Back in 2018 after graduating from uni, I got a job at a very famous bank, where I was placed into a team with one of the heaviest workloads in the whole department.
There was so much work my teammates and I would mostly tabao and eat lunch at our desks, and we were OTing like everyday. I only managed to stay with them 9 months but I vividly recall crying in the atas toilet and crying on the grab home at 2am every month end.
I had nightmares, mood swings, panic attacks before month end and fell sick very often from burning the midnight oil. I had sought advice from my family and boyfriend but they just told me to stop being such a pussy. (Great support system right)
Because I was always applying for jobs, I had to secretly attended my job interviews during my lunch break, lying to their HR that my current job didn’t allow me to learn much and other excuses (just employ me plsss). I think I attended close to 15 interviews before landing a FT offer at an MNC, and the HR assured me they adopted a good work life balance culture.
I deliberated this offer for awhile as I wanted to see if there were better ones. At that time my mother had to suddenly undergo surgery so I requested to take leave to look after her. My manager said no. The leave quota had already been filled so I had to work.
That was the final straw for me. To me I had been working for 8 months, OT-ing daily, suffering so much and my manager was indirectly saying “work comes first, I don’t care about your family”.

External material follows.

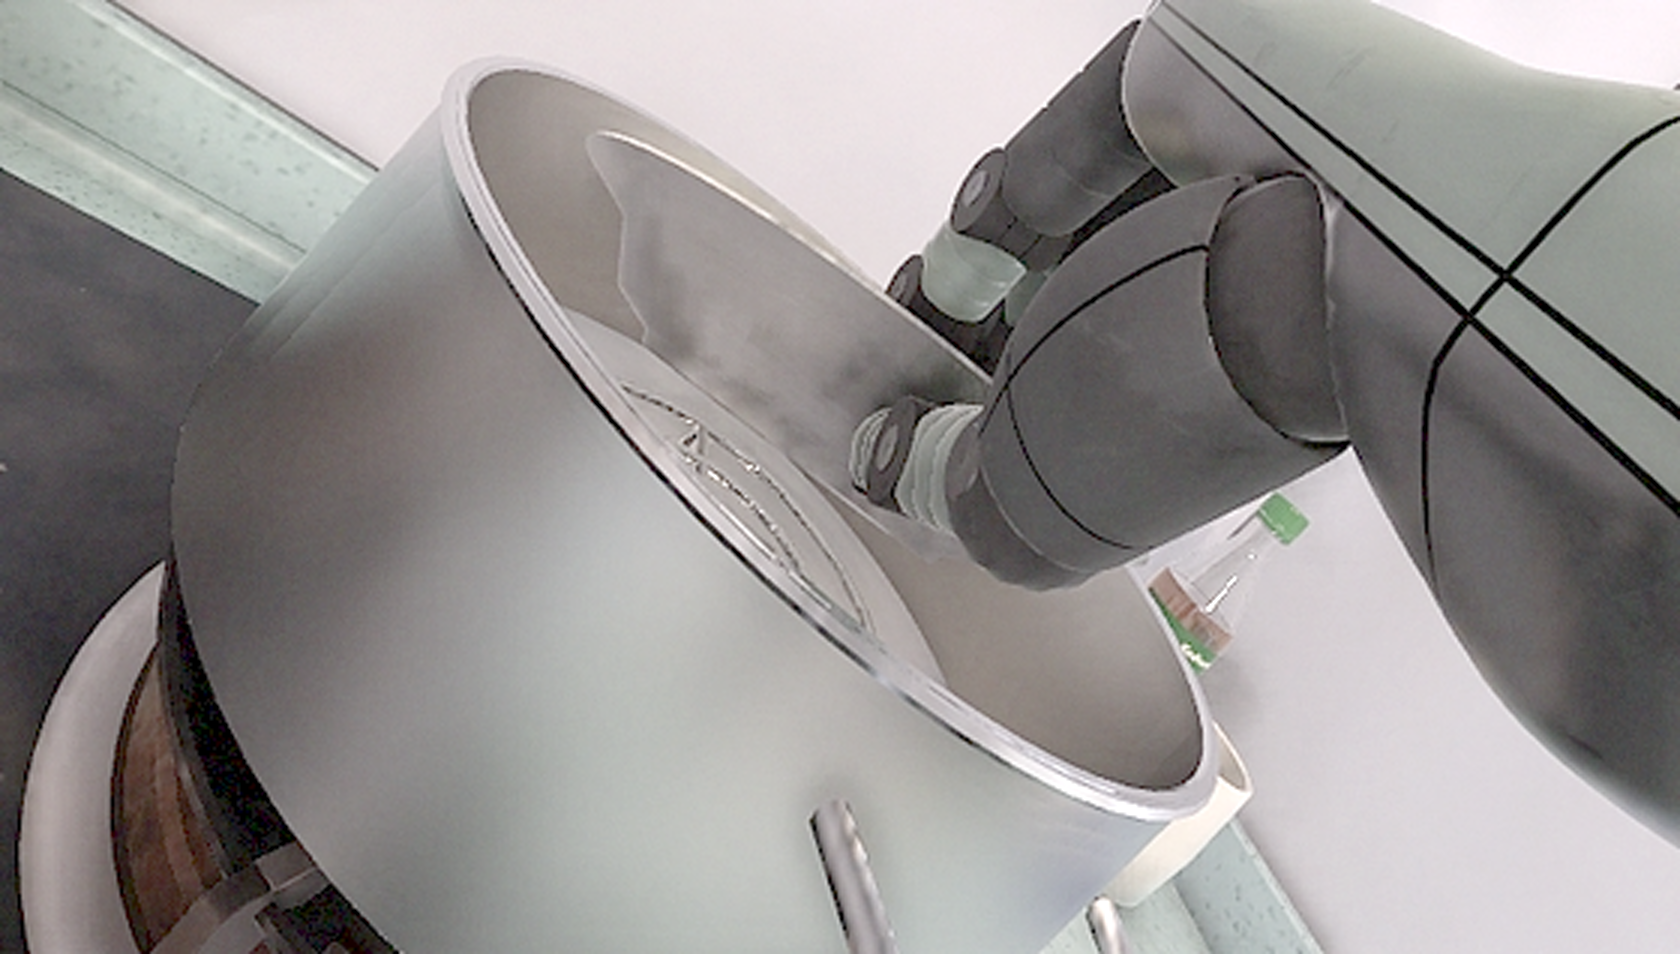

I stepped outside my office and used my phone to email the other company accepting their offer, went back to my desk and did what had only been a dream to me since week 2.

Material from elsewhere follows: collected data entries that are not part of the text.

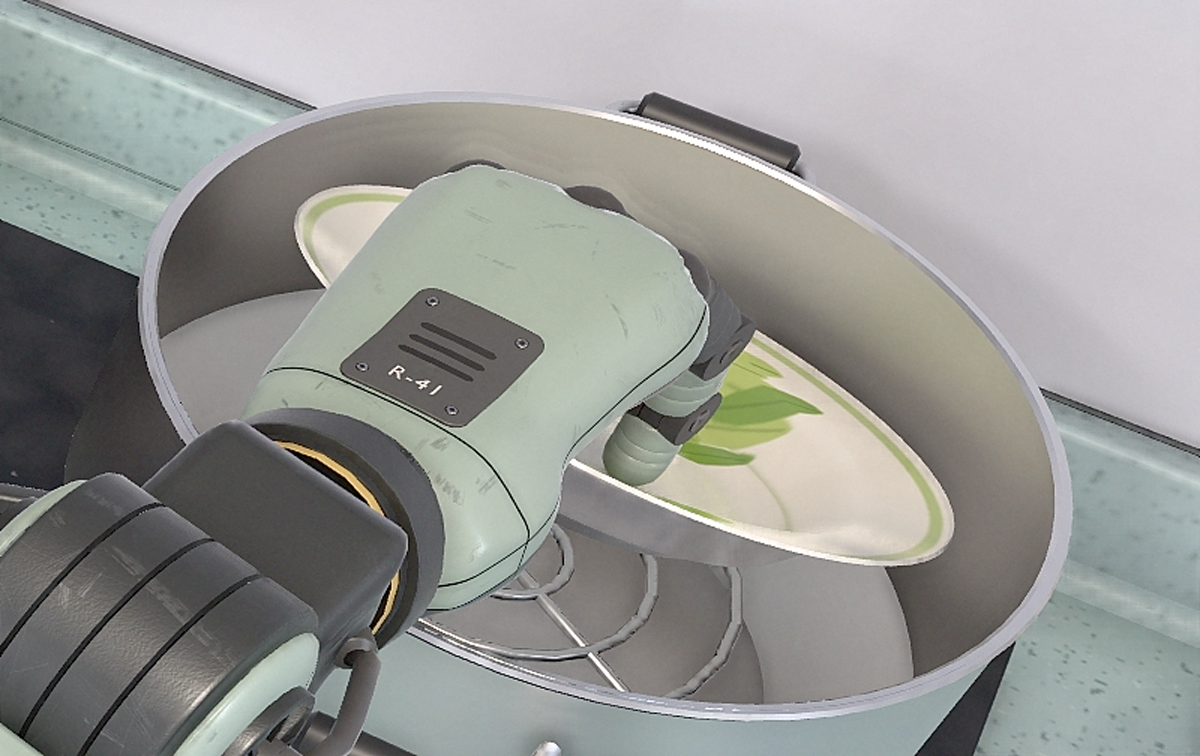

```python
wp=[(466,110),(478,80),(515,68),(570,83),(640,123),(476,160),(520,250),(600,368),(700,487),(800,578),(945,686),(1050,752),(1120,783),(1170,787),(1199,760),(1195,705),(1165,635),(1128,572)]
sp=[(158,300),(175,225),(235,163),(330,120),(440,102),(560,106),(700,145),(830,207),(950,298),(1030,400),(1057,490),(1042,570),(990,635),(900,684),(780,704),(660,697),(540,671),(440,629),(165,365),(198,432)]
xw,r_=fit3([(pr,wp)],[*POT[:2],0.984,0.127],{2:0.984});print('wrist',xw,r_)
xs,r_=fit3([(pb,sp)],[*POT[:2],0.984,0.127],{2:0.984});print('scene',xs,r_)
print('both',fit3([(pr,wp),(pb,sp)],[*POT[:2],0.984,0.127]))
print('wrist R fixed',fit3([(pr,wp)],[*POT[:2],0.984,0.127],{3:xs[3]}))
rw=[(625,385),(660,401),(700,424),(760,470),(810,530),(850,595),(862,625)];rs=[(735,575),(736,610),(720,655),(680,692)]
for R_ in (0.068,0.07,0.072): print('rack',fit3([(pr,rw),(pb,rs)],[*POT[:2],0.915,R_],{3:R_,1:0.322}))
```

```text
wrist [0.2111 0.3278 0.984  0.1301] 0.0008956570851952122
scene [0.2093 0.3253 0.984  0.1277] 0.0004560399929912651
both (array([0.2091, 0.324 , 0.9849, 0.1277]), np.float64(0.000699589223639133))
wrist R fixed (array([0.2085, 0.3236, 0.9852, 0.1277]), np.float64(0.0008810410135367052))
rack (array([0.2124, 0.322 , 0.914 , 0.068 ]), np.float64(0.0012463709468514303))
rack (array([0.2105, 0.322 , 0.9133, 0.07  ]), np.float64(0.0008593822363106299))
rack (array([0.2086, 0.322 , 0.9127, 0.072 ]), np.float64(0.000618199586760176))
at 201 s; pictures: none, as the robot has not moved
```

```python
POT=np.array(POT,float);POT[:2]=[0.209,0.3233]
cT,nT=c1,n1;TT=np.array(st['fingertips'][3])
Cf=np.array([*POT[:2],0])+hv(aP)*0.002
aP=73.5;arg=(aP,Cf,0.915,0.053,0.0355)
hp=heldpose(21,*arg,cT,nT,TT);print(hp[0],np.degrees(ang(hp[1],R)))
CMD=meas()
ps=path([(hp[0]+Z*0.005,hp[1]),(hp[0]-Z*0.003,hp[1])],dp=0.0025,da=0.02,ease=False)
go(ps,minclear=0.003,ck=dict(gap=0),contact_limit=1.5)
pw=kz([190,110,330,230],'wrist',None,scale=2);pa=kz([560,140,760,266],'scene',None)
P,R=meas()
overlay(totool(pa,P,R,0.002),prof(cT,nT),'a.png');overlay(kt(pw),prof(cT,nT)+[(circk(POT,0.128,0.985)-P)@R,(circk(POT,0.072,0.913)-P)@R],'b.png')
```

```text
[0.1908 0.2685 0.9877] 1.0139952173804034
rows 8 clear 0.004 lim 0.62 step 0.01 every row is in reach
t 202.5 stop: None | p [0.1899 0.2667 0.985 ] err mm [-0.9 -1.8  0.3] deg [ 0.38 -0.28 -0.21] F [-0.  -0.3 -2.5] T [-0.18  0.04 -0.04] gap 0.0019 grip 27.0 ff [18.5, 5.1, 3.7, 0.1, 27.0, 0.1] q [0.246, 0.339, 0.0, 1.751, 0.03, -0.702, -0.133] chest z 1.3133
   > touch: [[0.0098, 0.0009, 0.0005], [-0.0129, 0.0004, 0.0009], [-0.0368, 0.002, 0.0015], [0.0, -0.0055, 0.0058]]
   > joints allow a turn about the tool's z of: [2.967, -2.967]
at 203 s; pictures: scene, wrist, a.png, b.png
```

I copied a resignation template off Google, typed in my notice period with my last day of service, printed it and handed it to my manager. It was 31 Dec 2018, what a way to start the new year right.
Served my notice, got out of that hellhole and started my next job at the MNC and I’m still working here today. I really love what I do now and am so much happier. Plus I get to leave work at 5pm on the dot 今天明天every天 yayy. Absolutely zero regrets quitting my previous job.

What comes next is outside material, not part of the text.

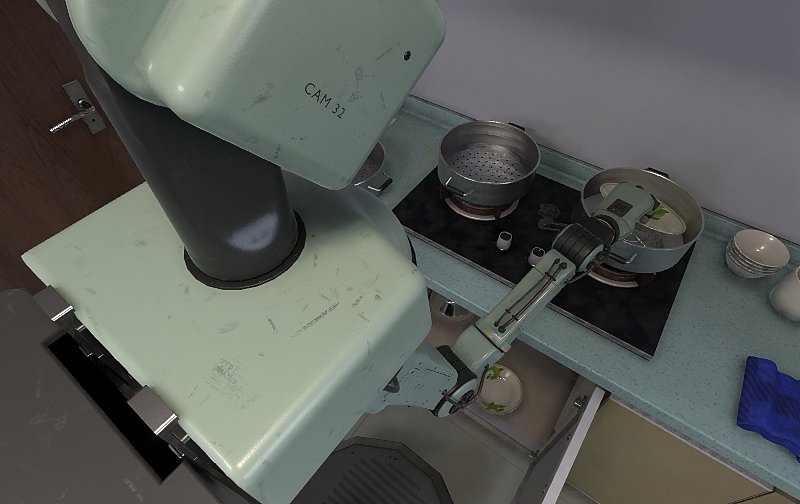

I’d say that if you’re financially able to sustain yourself in the next 6 months pls do your mental health a favour and leave. But before you start on your next job ask yourself what is the problem with your current role. Do you not like the type of work? The people? The amount of work? The culture? etc…
Once you can identify the issue, address it in your next job interview, see what your prospective employer has to say and gauge if you’re a good fit for the role.